Timing — Do the intervals between events encode mathematical structure?
Infrared excess — Is there waste heat that should not be there?
Catalog lookup — Has anyone seen this star do this before?
If the signal is still unexplained, a hypothesis generator ranks 13 candidate explanations — seven natural phenomena and six types of alien technology — scored against the observed features.
The Alien Tech
The artificial hypotheses are not science fiction. They are grounded in published SETI literature with testable predictions:
Dyson sphere — A structure harvesting a star's energy would cause irregular dimming and produce detectable infrared waste heat
Transit beacon — An engineered object designed to be found would show impossible symmetry and edges sharper than any natural body
Clarke exobelt — A dense satellite belt would cause shallow, periodic dips with fine substructure
Laser beacon — An optical lighthouse would produce short pulses on a mathematically structured schedule
Stellar engine — A giant reflector moving a star would cause persistent, asymmetric dimming
Solar collector swarm — An early-stage Dyson swarm would produce multiple irregular transits with infrared excess
Each one is scored against the data. Not speculation — feature matching.
What Has It Found
I am partway through Sector 1 (~16,000 stars). No aliens. Every high-scoring target has been classifiable as a known phenomenon. That is the expected result — the interesting part is what it classified correctly.

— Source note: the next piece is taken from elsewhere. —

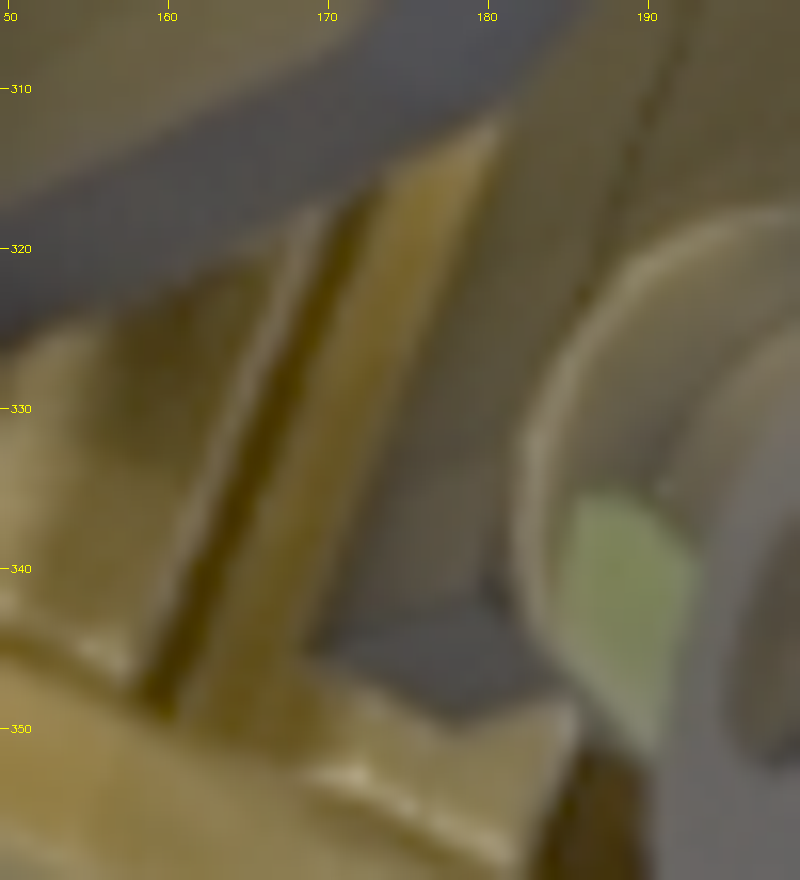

Beta Doradus — Anomaly score: 1.000. The pipeline's highest scorer turned out to be one of the most famous variable stars in the southern sky. A classical Cepheid supergiant that physically pulsates every 9.84 days, swelling and contracting by 3.9 solar radii. The autoencoder gave it a perfect score because the entire light curve is abnormal. The classifier correctly tagged all 17 events as stellar variability.
AR Gruis — Anomaly score: 0.935. The light curve had distinctly square-shaped dips — flat bottoms with steep sides. That is the signature of total eclipses in a binary star system: one star completely blocks the other. Known eclipsing binary, catalogued since 1969. The pipeline found the 11.5-day period and classified it correctly.
These validate the system. The autoencoder correctly assigns extreme scores to genuinely extreme objects. The classifier correctly separates eclipsing binaries from planetary transits. Both are necessary before trusting it on something truly unknown.
What Happens Next
After Sector 1, I retrain the autoencoder on the thousands of confirmed-quiet stars the scan found. Then I scan Sector 56 — less-explored territory where the autoencoder's strength matters most. Each iteration:
Train on quiet stars → Scan sector → Collect confirmed-normal curves →
Retrain on larger set → Scan next sector with better model → RepeatThe model gets sharper every cycle. By the time it has seen several sectors, the things it still flags as UNKNOWN will be genuinely unexplained.
What Would a Real Detection Look Like
If the pipeline encounters something real, it would look like this:
High anomaly score from the autoencoder
Every natural classifier fails to explain it
Technosignature module scores high across multiple independent indicators
Hypothesis generator ranks artificial explanations above natural ones
The signal is reproducible across multiple observation epochs
That convergence has not happened. The honest expectation is that most sectors will produce nothing. But the value is not that it will definitely find something. The value is that it is systematically scanning data nobody else is scanning this way, and if something is there, the framework exists to catch it.
TESS is approved through 2028. There will be no shortage of data. The scan continues.
https://github.com/thekesslereffect/curvescope/
POOT is an alien from Uranus who does not give astronomical advice. The pipeline detects anomalies, not aliens. Extraordinary claims require extraordinary evidence. Do your own observation.